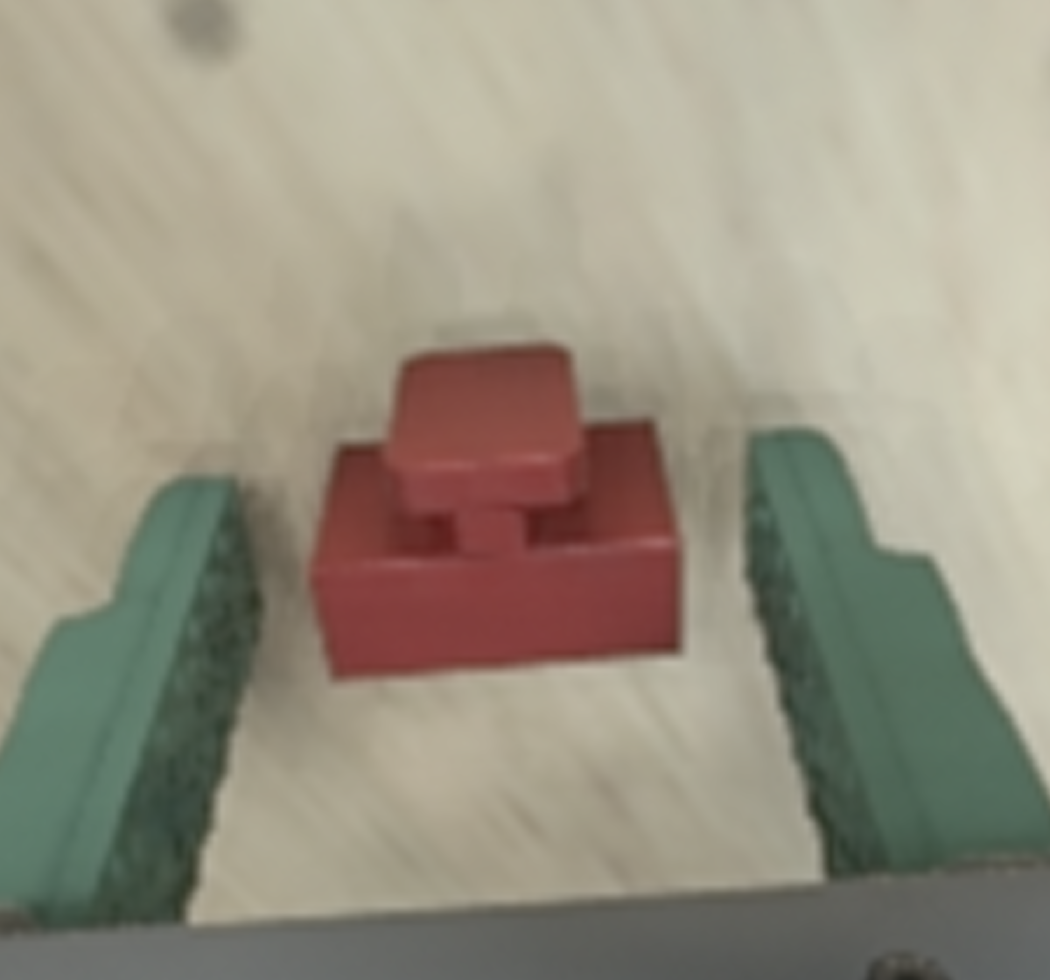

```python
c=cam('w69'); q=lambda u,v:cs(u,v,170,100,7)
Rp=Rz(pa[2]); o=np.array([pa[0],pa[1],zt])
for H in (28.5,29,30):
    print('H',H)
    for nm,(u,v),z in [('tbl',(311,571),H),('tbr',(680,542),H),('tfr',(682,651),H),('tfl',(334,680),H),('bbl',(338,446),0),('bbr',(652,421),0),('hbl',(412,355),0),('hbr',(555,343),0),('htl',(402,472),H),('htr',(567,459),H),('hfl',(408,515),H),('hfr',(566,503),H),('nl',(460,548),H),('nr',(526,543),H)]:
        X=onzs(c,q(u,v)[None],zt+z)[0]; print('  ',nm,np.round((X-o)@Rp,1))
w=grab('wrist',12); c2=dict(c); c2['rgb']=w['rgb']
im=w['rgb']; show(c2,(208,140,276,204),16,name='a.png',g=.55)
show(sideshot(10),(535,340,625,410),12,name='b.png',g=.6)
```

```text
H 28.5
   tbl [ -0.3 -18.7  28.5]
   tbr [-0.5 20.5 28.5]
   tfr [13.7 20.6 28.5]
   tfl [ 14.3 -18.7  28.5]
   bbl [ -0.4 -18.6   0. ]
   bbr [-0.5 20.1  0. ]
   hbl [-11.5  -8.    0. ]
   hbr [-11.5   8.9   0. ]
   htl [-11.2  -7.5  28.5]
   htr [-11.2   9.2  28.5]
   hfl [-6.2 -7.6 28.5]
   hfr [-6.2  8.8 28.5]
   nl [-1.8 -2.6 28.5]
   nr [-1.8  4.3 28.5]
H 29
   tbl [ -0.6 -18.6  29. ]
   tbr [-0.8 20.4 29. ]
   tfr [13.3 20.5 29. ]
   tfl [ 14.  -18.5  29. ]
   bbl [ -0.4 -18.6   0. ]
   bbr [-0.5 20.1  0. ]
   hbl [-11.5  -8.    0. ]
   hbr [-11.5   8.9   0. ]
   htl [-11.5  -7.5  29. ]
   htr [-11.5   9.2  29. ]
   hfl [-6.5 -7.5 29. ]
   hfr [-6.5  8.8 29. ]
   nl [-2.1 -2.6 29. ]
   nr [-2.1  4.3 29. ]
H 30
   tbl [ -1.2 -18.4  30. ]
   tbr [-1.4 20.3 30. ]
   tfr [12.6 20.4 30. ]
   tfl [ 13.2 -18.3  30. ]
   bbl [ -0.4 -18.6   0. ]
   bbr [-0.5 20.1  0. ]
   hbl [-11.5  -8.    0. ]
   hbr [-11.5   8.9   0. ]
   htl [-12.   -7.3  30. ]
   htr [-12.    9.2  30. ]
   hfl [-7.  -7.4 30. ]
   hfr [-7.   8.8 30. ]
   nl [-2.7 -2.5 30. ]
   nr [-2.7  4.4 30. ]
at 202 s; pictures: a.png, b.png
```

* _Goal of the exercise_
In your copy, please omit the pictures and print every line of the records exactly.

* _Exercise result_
```python
c=cam('w69'); q=lambda u,v:cs(u,v,170,100,7)
Rp=Rz(pa[2]); o=np.array([pa[0],pa[1],zt])
for H in (28.5,29,30):
    print('H',H)
    for nm,(u,v),z in [('tbl',(311,571),H),('tbr',(680,542),H),('tfr',(682,651),H),('tfl',(334,680),H),('bbl',(338,446),0),('bbr',(652,421),0),('hbl',(412,355),0),('hbr',(555,343),0),('htl',(402,472),H),('htr',(567,459),H),('hfl',(408,515),H),('hfr',(566,503),H),('nl',(460,548),H),('nr',(526,543),H)]:
        X=onzs(c,q(u,v)[None],zt+z)[0]; print('  ',nm,np.round((X-o)@Rp,1))
w=grab('wrist',12); c2=dict(c); c2['rgb']=w['rgb']
im=w['rgb']; show(c2,(208,140,276,204),16,name='a.png',g=.55)
show(sideshot(10),(535,340,625,410),12,name='b.png',g=.6)
```

```text
H 28.5
   tbl [ -0.3 -18.7  28.5]
   tbr [-0.5 20.5 28.5]
   tfr [13.7 20.6 28.5]
   tfl [ 14.3 -18.7  28.5]
   bbl [ -0.4 -18.6   0. ]
   bbr [-0.5 20.1  0. ]
   hbl [-11.5  -8.    0. ]
   hbr [-11.5   8.9   0. ]
   htl [-11.2  -7.5  28.5]
   htr [-11.2   9.2  28.5]
   hfl [-6.2 -7.6 28.5]
   hfr [-6.2  8.8 28.5]
   nl [-1.8 -2.6 28.5]
   nr [-1.8  4.3 28.5]
H 29
   tbl [ -0.6 -18.6  29. ]
   tbr [-0.8 20.4 29. ]
   tfr [13.3 20.5 29. ]
   tfl [ 14.  -18.5  29. ]
   bbl [ -0.4 -18.6   0. ]
   bbr [-0.5 20.1  0. ]
   hbl [-11.5  -8.    0. ]
   hbr [-11.5   8.9   0. ]
   htl [-11.5  -7.5  29. ]
   htr [-11.5   9.2  29. ]
   hfl [-6.5 -7.5 29. ]
   hfr [-6.5  8.8 29. ]
   nl [-2.1 -2.6 29. ]
   nr [-2.1  4.3 29. ]
H 30
   tbl [ -1.2 -18.4  30. ]
   tbr [-1.4 20.3 30. ]
   tfr [12.6 20.4 30. ]
   tfl [ 13.2 -18.3  30. ]
   bbl [ -0.4 -18.6   0. ]
   bbr [-0.5 20.1  0. ]
   hbl [-11.5  -8.    0. ]
   hbr [-11.5   8.9   0. ]
   htl [-12.   -7.3  30. ]
   htr [-12.    9.2  30. ]
   hfl [-7.  -7.4 30. ]
   hfr [-7.   8.8 30. ]
   nl [-2.7 -2.5 30. ]
   nr [-2.7  4.4 30. ]
at 202 s; pictures: a.png, b.png
```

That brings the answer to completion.